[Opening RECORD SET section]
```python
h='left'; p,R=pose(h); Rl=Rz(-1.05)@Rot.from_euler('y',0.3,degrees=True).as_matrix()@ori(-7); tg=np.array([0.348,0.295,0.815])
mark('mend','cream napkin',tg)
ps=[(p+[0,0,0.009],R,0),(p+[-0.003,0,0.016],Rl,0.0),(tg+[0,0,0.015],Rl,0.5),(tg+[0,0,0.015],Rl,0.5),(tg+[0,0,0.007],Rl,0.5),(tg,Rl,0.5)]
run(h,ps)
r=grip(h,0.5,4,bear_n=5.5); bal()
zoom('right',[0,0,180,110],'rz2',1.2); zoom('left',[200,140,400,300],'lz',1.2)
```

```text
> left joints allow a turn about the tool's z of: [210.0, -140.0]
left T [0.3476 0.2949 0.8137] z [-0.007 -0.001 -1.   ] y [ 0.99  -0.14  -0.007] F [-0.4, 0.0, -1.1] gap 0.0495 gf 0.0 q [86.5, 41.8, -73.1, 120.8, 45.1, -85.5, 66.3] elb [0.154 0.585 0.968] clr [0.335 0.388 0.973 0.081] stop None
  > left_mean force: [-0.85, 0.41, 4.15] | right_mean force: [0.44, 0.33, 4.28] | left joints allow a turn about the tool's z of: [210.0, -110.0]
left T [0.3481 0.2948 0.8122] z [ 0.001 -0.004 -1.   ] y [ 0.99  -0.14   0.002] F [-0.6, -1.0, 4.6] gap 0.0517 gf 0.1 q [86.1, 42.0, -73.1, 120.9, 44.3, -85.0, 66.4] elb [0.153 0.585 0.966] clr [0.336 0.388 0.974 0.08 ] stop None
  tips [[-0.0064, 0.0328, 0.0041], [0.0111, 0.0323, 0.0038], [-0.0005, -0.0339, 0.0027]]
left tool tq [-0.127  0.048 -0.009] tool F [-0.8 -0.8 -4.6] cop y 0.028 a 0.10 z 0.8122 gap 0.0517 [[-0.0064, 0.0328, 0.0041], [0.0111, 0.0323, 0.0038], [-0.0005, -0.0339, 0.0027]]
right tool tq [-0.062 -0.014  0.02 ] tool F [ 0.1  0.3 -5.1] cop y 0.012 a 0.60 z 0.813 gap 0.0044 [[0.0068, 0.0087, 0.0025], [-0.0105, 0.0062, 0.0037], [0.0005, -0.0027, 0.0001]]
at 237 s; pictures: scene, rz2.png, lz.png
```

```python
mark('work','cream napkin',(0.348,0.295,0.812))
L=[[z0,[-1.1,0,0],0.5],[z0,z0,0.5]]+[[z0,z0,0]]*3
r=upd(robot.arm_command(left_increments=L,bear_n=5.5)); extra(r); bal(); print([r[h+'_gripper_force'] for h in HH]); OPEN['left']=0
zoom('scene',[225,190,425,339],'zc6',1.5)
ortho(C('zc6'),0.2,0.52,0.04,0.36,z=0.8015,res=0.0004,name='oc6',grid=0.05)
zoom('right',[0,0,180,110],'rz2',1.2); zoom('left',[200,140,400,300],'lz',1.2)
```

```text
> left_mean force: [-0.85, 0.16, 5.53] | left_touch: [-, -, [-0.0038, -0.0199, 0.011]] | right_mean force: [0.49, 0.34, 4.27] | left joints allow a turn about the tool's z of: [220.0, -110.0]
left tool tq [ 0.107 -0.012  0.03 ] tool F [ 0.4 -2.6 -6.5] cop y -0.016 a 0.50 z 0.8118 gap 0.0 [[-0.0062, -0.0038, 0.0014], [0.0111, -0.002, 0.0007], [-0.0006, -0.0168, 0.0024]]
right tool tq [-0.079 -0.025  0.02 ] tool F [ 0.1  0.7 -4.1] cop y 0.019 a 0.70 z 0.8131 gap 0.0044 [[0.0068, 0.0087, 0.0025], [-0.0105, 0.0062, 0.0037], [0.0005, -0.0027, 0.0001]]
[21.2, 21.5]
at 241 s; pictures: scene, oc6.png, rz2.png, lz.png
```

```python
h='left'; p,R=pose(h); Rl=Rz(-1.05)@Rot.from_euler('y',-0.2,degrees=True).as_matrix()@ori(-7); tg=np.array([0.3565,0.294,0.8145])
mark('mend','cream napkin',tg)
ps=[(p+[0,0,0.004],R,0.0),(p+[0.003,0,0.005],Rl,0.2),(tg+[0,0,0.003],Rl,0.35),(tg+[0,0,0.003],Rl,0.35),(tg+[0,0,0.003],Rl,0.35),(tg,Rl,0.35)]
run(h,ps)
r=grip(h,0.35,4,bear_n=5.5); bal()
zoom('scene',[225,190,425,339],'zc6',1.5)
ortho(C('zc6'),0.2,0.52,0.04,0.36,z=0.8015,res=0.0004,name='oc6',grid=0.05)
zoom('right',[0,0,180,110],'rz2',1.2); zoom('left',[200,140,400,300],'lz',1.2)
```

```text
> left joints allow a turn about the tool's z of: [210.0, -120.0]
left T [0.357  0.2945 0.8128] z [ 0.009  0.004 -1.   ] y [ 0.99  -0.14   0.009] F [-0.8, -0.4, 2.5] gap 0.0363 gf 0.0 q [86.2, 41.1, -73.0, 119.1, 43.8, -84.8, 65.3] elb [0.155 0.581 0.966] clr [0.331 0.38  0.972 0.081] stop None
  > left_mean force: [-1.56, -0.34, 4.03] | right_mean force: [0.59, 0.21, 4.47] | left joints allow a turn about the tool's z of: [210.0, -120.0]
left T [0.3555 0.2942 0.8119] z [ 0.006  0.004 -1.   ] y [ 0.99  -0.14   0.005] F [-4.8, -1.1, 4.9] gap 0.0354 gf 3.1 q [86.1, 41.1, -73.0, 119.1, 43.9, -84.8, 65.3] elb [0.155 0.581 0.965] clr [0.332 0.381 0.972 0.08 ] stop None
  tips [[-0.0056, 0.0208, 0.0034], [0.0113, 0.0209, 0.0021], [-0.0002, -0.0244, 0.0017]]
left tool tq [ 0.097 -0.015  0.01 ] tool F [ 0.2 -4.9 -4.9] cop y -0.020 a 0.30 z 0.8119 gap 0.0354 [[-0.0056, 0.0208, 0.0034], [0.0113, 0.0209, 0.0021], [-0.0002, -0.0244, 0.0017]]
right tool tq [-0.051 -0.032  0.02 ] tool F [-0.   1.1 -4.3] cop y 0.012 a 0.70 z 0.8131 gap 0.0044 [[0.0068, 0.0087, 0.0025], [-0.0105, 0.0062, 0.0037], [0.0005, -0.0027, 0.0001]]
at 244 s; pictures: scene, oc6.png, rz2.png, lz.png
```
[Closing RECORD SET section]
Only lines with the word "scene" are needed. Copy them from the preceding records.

at 237 s; pictures: scene, rz2.png, lz.png
zoom('scene',[225,190,425,339],'zc6',1.5)
at 241 s; pictures: scene, oc6.png, rz2.png, lz.png
zoom('scene',[225,190,425,339],'zc6',1.5)
at 244 s; pictures: scene, oc6.png, rz2.png, lz.png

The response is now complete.